Using a REST API with Unity, Part 2

Travis and Denny Scott

July 01st, 2015

One of the main challenges we encountered when first trying to use JSON with C#, was it wasn't the simple world of JavaScript we had grown accustomed to. For anyone that is unsure of what JSON is, it is Javascript Object Notation, a lightweight data-interchange format. It is easy for humans to read and write. It is easy for machines to parse and generate.

For anyone not familiar with JSON, hopefully you have some background in XML. It's for a similar purpose, but JSON uses Javascript Notation, rather than a Markup Language as XML does. This article is not a point of discussion for each of these data types, instead, we will be focusing primarily with JSON, as that is the general standard for REST API's.

Extracting JSON

As I mentioned in Part 1 of this series, the main tool we use to extract JSON is a library for C# called SimpleJSON. Before we can start extracting data, lets create a fake JSON object, returned from a REST endpoint.

{
   employees: [
       {
           name: "Jim"
           age: "41",
           salary: "60000"
       },

       {
           name: "Sally"
           age: "33",
           salary: "60000"
       }
   ]
}

Perfect. This data is just some arbitrary data for our examples.

Assuming we queried and collected this data into a "result" variable, let's parse this data with simpleJSON. We think the best course of action is to show the code as a whole, and then discuss what is going on in each step.

Some of this code could be trimmed a bit shorter, but we're going to write it out in longer form to help demonstrate what is going on. It's not long code anyway.

import SimpleJSON

...

private string result;
private List<Employee> employees;

...

var jsonData = JSON.parse(result);

foreach(JSONClass employee in jsonData["employees"].AsArray) {
 string name = employee.AsObject["name"].Value;
   string age = employee.AsObject["age"].Value;
   string salary = employee.AsObject["salary"].Value;
   employees.Add(new Employee(name, age, salary));
}

Now let's step through what we've done here to demonstrate what each piece of code is doing. First, we must import the SimpleJSON library. To get this package, see this link to download. You can import the package to Unity using the file menu, Assets > Import Package > Custom Package.

Once you have imported this package, we need to include:

import SimpleJSON;

This belongs at the stop of our script. Assuming we have completed the GET request earlier, and now have the data in a variable called result, we can move to the next step.

var jsonData = JSON.parse(result);

As we talked about earlier, JSON is an object made up of Javascript Object Notation. If you come from a background in JavaScript, these sorts of objects are just part of your daily norm. However, objects like these don't exist in C#. (They of course do, but are not written like this, and appear more abstract).

So we know these sort of objects are not native to C#, or most languages for that matter, so how do we import the data? Fear not, as JSON's are imported from REST endpoints as strings. This allows each system to import it as they like, and come up with their own solutions to read these files. In our case, SimpleJSON will take the imported string, and make a JSONClass object out of the string. That is what resides in jsonData.

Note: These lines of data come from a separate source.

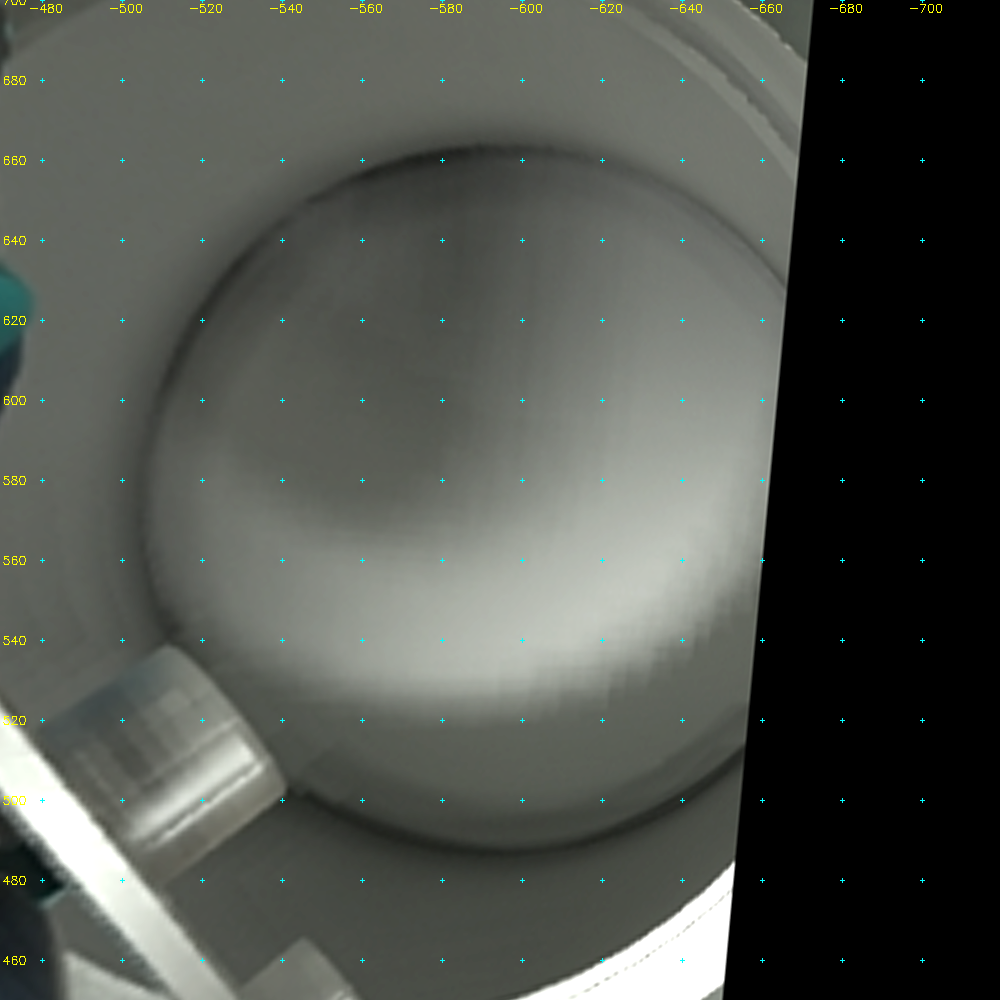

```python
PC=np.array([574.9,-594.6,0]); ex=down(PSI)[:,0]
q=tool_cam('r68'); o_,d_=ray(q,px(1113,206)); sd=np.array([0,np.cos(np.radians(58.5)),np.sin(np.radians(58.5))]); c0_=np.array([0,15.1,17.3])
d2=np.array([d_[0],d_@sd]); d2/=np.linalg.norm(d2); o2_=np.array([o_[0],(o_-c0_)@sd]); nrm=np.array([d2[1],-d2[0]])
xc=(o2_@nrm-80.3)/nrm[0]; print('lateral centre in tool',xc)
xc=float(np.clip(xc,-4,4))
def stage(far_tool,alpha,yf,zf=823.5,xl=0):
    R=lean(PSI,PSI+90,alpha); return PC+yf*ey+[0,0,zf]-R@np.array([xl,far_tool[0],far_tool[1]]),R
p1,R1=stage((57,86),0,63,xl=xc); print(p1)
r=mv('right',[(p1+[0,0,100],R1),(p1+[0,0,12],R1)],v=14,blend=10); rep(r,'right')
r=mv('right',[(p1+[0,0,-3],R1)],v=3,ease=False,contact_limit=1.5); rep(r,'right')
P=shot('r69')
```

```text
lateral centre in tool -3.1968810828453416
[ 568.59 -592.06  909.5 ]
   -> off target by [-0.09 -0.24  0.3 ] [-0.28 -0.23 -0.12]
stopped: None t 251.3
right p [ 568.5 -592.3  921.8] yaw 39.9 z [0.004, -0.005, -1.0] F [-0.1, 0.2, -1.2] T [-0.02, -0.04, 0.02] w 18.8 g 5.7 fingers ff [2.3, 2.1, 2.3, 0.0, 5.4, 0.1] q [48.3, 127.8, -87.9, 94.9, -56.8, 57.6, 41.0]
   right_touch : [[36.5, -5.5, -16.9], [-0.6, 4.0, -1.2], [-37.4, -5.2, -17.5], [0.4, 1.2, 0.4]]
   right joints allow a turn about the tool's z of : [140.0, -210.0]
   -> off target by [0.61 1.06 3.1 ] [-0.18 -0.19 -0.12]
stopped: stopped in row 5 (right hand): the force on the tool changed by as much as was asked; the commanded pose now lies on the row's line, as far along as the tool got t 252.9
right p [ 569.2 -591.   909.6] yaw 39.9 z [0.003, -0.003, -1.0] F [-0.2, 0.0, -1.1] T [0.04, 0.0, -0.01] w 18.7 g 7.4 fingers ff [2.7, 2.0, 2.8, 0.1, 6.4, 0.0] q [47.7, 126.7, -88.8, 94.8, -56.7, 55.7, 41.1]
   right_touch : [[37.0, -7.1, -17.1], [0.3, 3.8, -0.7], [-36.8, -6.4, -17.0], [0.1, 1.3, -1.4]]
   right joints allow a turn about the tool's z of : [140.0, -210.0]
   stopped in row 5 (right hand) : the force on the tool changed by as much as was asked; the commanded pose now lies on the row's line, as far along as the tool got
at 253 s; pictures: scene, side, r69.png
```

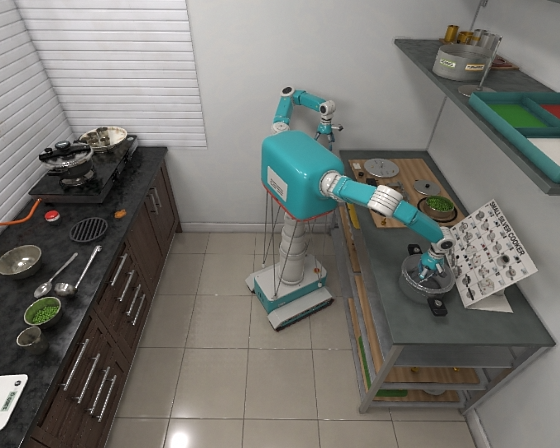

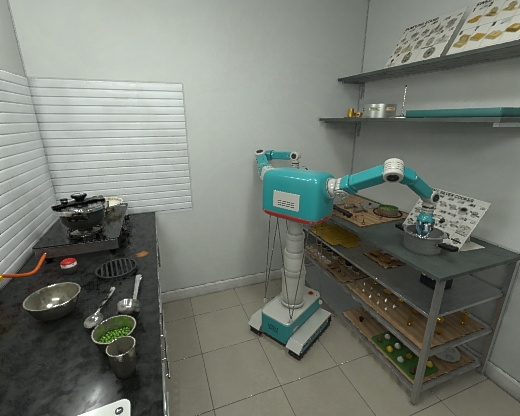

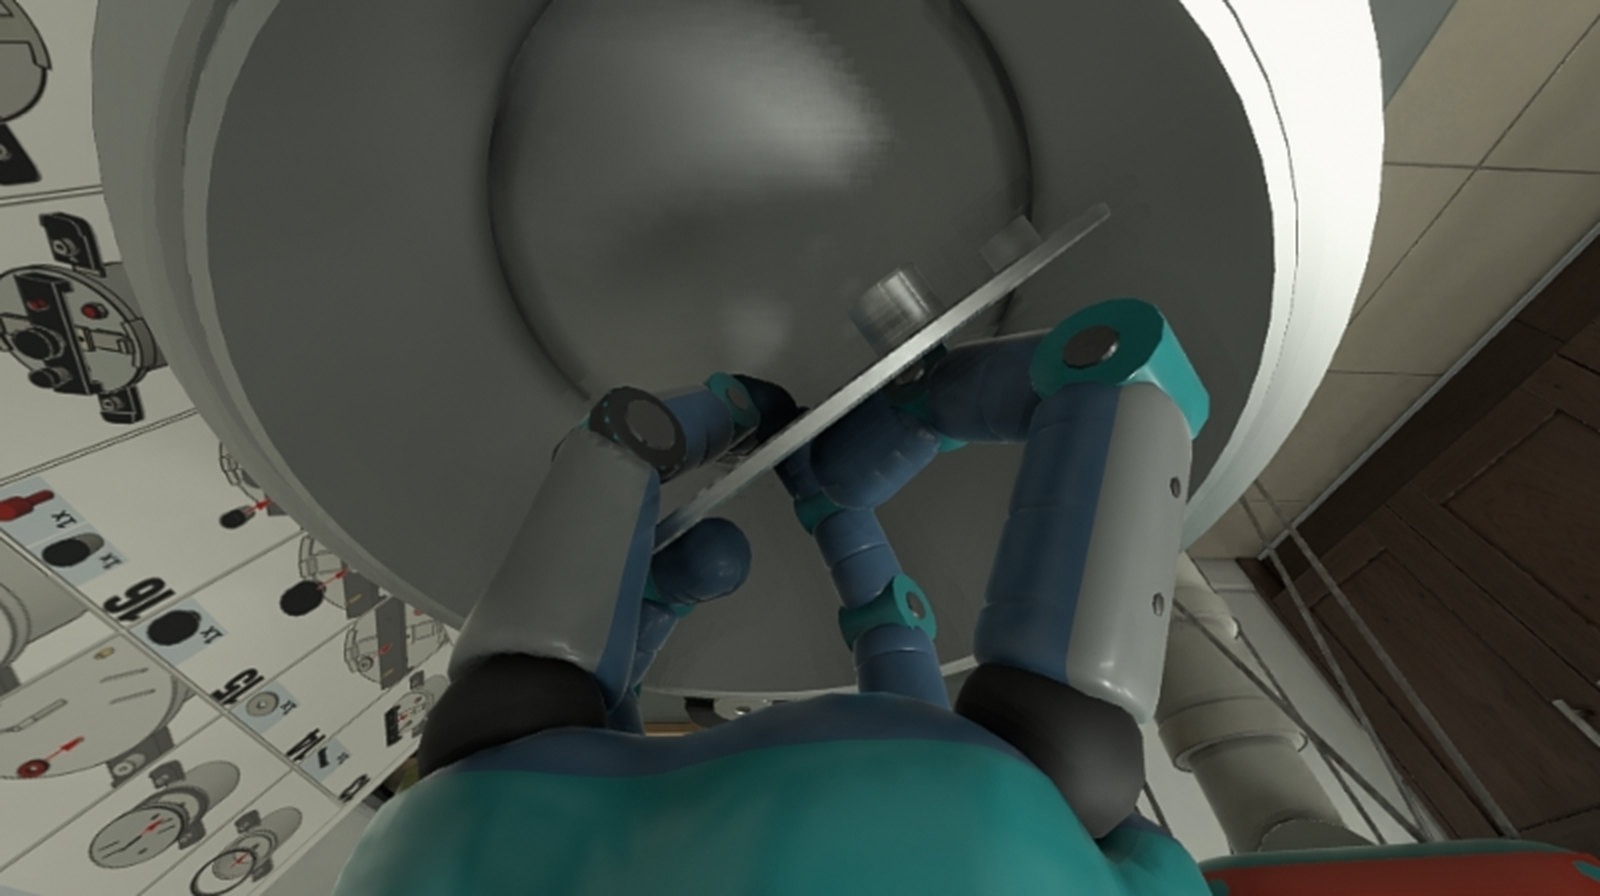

Navigating a JSON with Simple JSON

Now that we have the JSON parsed, our next step was moving one step inside the returned JSON, and extracting all the employees. The "employees" value is an array of employees. Knowing that this data is an array, we can use this in a foreach loop, extracting each employee as we pass by using a cast. Lets look at the loop first.

foreach(JSONClass employee in jsonData["employees"].AsArray) {
   ...
}

So we extract each employee from the employees array. Now, the employee is a JSONClass, but we have not told the system it's an object, so we need to do so when we start digging deeper in the json, like so.

   string name = employee.AsObject["name"].Value;
   string age = employee.AsObject["age"].Value;
   string salary = employee.AsObject["salary"].Value;

Once we are inside the foreach loop, we will take the JSONClass employee, cast it correctly to an object, and take the string we need in it. The trick is, SimpleJSON still doesn't know what type of object is on the other end, so we need to tell it that we want the value from this return.

Since we know the structure of the JSON we can construct our code to handle the JSON.

Frequently you will find yourself iterating through a list of data, creating objects out of that piece of data. To handle that, we recommend you create an object and add it to a list. It's a simple way to store the data.

employees.Add(new Employee(name, age, salary));

Conclusion

We hope this walkthrough of Simple JSON gave you an idea on how to use this library. It's a very simple tool to use. The only frustrating part is working with the AsObject and AsArray methods, as you can sometimes easily mistake which instance you need at a certain time.